The Treasury Department says it wants companies such as Microsoft Corp. and Google Inc. to resume instant messaging services in countries including Cuba and Iran that remain under U.S. trade sanctions.
Microsoft and Google cut off the use of instant messages by citizens of Iran, Syria, Cuba and Sudan, saying U.S. regulations prohibit the required downloads. Now the Treasury Department says online communications foster democracy and should be restored.
"Ensuring the flow and access to information available through the Internet and similar public sources is consistent with the policy interests of the United States," Adam Szubin, director of the Treasury's Office of Foreign Assets Control, said in a letter last month to the Centre for Democracy in the Americas, a group that opposes sanctions on Cuba.
The company-imposed blackouts show how U.S. trade restrictions can conflict with diplomatic goals, said James Lewis, an analyst at the Centre for Strategic and International Studies in Washington.
"We want people to be able to communicate," Lewis, who administered U.S. export control rules in the 1990s, said in an interview. "But in the normal course of business this stuff is on autopilot. The sanctions system rolls on and generates an answer that is no."
The U.S. began an "interagency effort" to make sure electronic communication is available in nations facing sanctions "to the extent permitted by current U.S. law," Szubin said in the letter to Sarah Stephens, executive director of the Washington-based Centre for Democracy in the Americas.
Microsoft's Obligations
The conflict is over how to interpret laws that limit trade with countries whose policies the U.S. opposes. In addition to imposing general sanctions, the U.S. restricts exports of civilian technology that could have military applications.

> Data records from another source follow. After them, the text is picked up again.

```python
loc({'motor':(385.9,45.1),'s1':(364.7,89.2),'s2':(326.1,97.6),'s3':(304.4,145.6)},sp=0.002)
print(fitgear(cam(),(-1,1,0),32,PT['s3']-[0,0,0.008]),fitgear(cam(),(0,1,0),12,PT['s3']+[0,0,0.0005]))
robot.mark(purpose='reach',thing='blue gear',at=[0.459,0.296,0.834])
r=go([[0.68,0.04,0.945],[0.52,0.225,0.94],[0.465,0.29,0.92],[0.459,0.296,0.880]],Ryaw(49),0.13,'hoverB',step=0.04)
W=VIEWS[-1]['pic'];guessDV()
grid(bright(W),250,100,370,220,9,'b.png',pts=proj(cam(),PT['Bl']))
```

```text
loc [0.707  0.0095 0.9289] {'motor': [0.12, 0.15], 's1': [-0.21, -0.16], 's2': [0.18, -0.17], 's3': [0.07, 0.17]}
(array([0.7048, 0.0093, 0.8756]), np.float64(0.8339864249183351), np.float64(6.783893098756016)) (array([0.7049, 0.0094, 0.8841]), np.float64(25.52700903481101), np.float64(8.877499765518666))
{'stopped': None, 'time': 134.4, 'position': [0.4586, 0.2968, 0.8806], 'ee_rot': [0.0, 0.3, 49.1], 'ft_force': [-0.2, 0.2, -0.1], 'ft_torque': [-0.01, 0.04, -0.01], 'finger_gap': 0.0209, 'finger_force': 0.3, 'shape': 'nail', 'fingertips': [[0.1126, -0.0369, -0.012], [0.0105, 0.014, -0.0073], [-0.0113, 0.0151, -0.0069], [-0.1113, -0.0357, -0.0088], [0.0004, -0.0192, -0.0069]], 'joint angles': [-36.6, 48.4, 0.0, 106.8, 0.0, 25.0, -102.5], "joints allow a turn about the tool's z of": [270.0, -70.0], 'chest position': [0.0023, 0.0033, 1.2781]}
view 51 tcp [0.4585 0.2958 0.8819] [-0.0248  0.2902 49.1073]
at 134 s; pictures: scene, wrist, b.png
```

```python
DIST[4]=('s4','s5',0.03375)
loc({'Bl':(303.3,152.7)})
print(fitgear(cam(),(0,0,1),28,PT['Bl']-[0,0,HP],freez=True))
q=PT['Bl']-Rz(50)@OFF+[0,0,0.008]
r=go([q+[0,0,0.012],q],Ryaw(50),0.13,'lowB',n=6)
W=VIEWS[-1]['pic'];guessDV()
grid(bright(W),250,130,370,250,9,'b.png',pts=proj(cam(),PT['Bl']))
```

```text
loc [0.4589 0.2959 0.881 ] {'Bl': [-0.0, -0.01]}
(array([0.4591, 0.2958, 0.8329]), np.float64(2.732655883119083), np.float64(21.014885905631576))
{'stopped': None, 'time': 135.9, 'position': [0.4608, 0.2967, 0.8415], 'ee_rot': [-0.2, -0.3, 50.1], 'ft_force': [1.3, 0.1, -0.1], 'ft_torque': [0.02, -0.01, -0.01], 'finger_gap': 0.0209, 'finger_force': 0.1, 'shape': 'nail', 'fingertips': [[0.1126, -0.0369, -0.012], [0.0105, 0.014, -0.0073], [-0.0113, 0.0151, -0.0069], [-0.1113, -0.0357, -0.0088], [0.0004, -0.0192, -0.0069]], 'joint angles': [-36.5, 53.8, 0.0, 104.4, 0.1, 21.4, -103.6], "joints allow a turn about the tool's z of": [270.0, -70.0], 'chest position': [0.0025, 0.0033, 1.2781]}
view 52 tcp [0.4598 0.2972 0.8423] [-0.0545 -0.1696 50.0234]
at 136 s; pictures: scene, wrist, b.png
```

Redmond, Washington-based Microsoft, the world's largest software maker, ended access to Windows Live Messenger, its instant-messaging application, last year, to meet its "obligations to not do business with markets on the U.S. sanctions list," spokeswoman Kate McGillem said in an e-mail.
The company lets citizens of those nations use its Hotmail e-mail and Live Spaces, a blogging service. Those don't require downloaded software.
Google, based in Mountain View, California, doesn't permit the download of Google Talk, its instant messaging and voice chat service, or of Google Earth, Google Desktop and other services. It has a "longstanding practice" of using a filtering system to block access to those services from portals in Iran and the other nations under sanctions, spokesman Scott Rubin said in an e-mail.
Online Services
The prohibitions on access in sanctioned nations remain in effect, according to the companies. Marti Adams, a Treasury spokesman, wouldn't comment, and declined to grant an interview with Szubin.
The Obama administration said in April that it was easing sanctions on Cuba, partly by letting companies such as AT&T Inc. get licenses to operate television, mobile-phone or satellite- radio services in the island nation.
"With that in mind, we are deeply concerned that instant messaging services for Cubans and persons living on other countries under sanctions by the U.S. have been discontinued," Stephens of the Center for Democracy wrote in a May 29 letter to Treasury Secretary Timothy Geithner.
Web sites, blogs and online services such as Twitter have been used by anti-government groups to promote their causes and organize protests. China and Iran sought to block Internet access during unrest this year.
Social Networking
After the disputed presidential election in Iran on June 12, opposition organizers used Twitter Inc.'s messaging to organize street protests. The State Department intervened to dissuade Twitter from shutting down for a planned upgrade, according to Secretary of State Hillary Clinton.
"We called and said, ‘Please don't shut down,' because this is a major communications loop for people on the streets," Clinton said in a forum at George Washington University in Washington on October 6.
Closely held Twitter is a social networking site that lets users send "tweets," messages of no more than 140 characters that are open to the public unless the writer limits readers to selected "followers." Jenna Sampson, a spokeswoman for San Francisco-based Twitter, didn't respond to e-mailed questions.
Instant messaging, e-mail and other private communications tools are more effective than Twitter alone for democratic activists in countries such as Iran, said Evgeny Morozov, a fellow at Georgetown University's School of Foreign Service in Washington.
"When you do have an event like in Iran, you want all the channels in place, so that people can communicate quickly," Morozov, who is writing a book about the impact of the Internet on global politics, said in an interview.
The risk to companies that they will run afoul of U.S. sanctions is real, said Morozov. Doing business in Iran or Syria "is loss-making, so why should they bother?" he said.